Caroline Elkins, “ The Struggle for Mau Mau Rehabilitation in Late Colonial Kenya ,” The International Journal of African Historical Studies  33, no. 1 (2000): 25–57.

Caroline Elkins looks at the both the official rehabilitation policy enacted toward Mau Mau rebels and the realities of what took place “behind the wire.” She argues that in this late colonial period, the colonial government in Nairobi was never truly able to recover from the brutality it used to suppress the Mau Mau movement and maintain colonial control.

Jan C. Jansen and Jürgen Osterhammel, “Decolonization as Moment and Process,” in  Decolonization: A Short History , trans. Jeremiah Riemer (Princeton University Press, 2017): 1–34.
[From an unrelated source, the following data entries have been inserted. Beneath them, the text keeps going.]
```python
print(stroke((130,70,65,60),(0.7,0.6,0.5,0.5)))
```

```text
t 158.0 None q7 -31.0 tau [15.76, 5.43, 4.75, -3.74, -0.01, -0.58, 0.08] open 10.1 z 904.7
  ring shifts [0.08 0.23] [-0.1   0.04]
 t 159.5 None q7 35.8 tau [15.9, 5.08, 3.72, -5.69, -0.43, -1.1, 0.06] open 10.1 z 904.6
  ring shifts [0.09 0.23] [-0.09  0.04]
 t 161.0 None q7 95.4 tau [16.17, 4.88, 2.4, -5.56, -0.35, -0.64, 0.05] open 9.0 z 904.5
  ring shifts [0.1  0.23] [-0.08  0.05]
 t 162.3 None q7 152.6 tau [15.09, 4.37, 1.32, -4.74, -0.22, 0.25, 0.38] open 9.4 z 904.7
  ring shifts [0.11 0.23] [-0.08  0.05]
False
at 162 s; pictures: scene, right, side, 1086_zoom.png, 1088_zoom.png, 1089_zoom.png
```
In this opening chapter of their book, Decolonization: A Short History , Jansen and Osterhammel lay out an ambitious plan for merging multiple perspectives on the phenomena of decolonization to explain how European colonial rule became de-legitimized. Their discussion of decolonization as both a structural and a normative process is of particular interest.

Cheikh Anta Babou, “ Decolonization or National Liberation: Debating the End of British Colonial Rule in Africa ,” The Annals of the American Academy of Political and Social Science  632 (2010): 41–54.

Cheikh Anta Babou challenges decolonization narratives that focus on colonial policy-makers or Cold War competition, especially in Africa, where the consensus of colonial elites was that African colonial holdings would remain under dominion for the foreseeable future even if the empire might be rolled back in South Asia or the Middle East. Babou emphasizes the liberation efforts of colonized people in winning their independence while also noting the difficulties faced by newly independent countries due to years of imperialism that had depleted the economic and political viability of the new nation. This view supports Babou’s claim that continued study of imperialism and colonialism is essential.

Mahmood Mamdani, “ Settler Colonialism: Then and Now ,” Critical Inquiry  41, no. 3 (2015): 596–614.

Mahmood Mamdani begins with the premise that “Africa is the continent where settler colonialism has been defeated; America is where settler colonialism triumphed.” Then, he seeks to turn this paradigm on its head by looking at America from an African perspective. What emerges is an evaluation of American history as a settler colonial state—further placing the United States rightfully in the discourse on imperialism.

Antoinette Burton, “S Is for SCORPION,” in  Animalia: An Anti-Imperial Bestiary for Our Times , ed. Antoinette Burton and Renisa Mawani (Duke University Press, 2020): 163–70.

In their edited volume, Animalia, Antoinette Burton and Renisa Mawani use the form of a bestiary to critically examine British constructions of imperial knowledge that sought to classify animals in addition to their colonial human subjects. As they rightly point out, animals often “interrupted” imperial projects, thus impacting the physical and psychological realities of those living in the colonies. The selected chapter focuses on the scorpion, a “recurrent figure in the modern British imperial imagination” and the various ways it was used as a “biopolitical symbol,” especially in Afghanistan.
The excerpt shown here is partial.